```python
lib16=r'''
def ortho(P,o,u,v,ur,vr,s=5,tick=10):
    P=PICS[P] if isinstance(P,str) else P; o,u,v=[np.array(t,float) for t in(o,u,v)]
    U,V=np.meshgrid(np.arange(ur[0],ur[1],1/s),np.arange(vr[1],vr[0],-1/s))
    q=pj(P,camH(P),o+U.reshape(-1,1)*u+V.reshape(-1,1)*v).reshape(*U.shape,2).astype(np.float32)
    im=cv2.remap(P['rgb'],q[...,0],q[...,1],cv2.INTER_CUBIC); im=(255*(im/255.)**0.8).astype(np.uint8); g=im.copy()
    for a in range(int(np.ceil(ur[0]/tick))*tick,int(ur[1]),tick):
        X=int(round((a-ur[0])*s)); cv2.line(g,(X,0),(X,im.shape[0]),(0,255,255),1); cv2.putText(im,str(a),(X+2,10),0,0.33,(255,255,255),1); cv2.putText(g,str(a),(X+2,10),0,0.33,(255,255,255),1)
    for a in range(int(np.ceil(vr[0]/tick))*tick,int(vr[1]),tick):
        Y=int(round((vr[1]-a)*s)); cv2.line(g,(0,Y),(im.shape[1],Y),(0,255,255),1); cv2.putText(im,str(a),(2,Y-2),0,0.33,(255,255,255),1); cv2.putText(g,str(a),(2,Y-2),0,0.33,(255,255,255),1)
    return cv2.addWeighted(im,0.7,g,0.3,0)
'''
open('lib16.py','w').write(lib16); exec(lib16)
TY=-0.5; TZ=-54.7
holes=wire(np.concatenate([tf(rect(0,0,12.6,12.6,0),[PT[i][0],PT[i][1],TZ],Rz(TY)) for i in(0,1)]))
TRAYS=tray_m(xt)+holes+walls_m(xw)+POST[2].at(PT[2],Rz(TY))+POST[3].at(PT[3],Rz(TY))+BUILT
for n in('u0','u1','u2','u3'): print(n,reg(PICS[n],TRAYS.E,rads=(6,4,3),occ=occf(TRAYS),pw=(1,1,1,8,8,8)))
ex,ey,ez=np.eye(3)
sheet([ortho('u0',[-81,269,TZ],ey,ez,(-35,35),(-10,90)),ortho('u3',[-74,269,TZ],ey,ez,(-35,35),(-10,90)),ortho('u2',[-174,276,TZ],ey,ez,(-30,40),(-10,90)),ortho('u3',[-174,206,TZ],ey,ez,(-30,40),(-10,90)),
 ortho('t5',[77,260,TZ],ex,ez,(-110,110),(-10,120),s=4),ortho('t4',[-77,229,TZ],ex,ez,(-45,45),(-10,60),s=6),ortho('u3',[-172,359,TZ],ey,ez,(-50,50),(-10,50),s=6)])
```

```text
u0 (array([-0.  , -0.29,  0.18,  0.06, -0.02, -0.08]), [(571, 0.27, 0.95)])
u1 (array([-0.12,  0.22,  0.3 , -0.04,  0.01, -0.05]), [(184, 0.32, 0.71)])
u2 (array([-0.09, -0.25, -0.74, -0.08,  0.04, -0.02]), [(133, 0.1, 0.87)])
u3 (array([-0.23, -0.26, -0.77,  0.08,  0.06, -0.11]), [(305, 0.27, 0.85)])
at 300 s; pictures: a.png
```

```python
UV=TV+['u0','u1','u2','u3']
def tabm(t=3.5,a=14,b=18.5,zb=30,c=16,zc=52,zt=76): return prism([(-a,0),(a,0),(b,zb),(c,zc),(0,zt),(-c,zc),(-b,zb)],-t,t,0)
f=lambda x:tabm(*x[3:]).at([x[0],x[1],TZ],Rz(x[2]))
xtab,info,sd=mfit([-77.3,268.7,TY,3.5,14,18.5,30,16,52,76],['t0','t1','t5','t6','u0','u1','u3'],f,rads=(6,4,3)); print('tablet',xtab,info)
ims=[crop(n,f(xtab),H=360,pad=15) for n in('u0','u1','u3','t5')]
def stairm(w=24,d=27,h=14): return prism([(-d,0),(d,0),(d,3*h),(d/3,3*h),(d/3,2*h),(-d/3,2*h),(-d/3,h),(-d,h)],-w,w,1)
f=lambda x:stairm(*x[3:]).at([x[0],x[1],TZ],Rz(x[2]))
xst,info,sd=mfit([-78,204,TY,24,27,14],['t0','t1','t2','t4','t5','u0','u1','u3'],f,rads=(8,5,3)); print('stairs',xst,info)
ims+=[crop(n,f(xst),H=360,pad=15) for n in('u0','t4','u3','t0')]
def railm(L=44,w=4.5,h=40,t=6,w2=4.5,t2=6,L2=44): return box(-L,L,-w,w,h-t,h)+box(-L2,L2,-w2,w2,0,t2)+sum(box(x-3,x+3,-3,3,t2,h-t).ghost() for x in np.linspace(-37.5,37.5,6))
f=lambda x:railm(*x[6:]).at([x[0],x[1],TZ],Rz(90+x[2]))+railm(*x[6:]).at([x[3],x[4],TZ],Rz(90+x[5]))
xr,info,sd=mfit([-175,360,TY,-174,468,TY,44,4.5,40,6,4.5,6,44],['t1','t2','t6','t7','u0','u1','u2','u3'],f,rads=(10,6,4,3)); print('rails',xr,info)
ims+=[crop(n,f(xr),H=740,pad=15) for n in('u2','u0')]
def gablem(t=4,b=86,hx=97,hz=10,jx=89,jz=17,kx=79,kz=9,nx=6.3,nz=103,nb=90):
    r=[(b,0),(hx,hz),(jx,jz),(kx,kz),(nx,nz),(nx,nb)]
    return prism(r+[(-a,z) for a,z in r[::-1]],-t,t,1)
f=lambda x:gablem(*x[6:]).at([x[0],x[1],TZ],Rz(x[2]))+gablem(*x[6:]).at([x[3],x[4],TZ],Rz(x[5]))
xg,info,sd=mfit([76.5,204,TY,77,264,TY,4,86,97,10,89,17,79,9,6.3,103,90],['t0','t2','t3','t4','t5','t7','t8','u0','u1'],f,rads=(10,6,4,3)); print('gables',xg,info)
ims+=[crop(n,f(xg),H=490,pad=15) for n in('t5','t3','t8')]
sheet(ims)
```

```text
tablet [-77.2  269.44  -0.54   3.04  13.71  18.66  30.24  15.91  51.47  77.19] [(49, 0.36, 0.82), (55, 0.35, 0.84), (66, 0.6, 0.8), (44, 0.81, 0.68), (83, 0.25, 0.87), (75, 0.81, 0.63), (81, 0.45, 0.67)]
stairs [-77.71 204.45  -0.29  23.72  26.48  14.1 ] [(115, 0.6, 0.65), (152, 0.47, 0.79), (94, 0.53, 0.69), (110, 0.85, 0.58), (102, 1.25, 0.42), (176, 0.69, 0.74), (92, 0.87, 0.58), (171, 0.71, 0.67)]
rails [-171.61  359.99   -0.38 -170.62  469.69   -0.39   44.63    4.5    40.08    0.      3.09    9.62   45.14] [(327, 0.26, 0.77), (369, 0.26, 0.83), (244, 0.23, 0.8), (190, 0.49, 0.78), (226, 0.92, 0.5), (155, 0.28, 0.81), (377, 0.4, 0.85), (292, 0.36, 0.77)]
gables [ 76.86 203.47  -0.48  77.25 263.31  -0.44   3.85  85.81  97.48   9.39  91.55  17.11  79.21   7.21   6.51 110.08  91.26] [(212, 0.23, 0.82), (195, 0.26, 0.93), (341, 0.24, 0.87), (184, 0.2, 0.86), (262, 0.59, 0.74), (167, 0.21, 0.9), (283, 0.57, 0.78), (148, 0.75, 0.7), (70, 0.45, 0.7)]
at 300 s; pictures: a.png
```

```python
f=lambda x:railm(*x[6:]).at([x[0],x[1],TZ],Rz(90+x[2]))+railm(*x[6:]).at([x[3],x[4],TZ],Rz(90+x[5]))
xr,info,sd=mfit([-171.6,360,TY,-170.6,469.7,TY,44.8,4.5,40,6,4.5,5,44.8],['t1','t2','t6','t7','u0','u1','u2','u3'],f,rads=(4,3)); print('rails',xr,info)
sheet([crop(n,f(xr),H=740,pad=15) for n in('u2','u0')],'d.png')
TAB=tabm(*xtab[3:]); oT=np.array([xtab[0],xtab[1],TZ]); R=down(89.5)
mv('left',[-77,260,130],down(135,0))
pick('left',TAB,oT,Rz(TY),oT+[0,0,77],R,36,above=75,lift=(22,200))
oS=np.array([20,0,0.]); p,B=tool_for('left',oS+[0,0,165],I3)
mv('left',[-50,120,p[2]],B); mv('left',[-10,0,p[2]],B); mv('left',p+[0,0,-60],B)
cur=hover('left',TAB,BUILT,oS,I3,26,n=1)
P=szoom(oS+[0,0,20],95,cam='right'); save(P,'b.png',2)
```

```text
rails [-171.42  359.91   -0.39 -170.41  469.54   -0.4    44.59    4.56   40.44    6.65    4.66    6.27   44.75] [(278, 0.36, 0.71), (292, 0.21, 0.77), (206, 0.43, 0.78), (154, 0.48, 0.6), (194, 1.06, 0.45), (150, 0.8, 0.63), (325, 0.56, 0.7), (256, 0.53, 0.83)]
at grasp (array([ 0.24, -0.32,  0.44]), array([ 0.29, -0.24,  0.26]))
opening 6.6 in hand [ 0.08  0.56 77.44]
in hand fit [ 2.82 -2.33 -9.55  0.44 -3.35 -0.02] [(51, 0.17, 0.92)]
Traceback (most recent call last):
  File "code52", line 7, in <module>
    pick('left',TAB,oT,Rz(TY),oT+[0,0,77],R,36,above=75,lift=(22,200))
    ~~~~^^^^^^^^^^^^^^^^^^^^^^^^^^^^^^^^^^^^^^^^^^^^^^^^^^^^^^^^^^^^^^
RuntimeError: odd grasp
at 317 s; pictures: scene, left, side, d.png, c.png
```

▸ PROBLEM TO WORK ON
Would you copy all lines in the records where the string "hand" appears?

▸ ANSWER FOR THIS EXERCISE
opening 6.6 in hand [ 0.08  0.56 77.44]
in hand fit [ 2.82 -2.33 -9.55  0.44 -3.35 -0.02] [(51, 0.17, 0.92)]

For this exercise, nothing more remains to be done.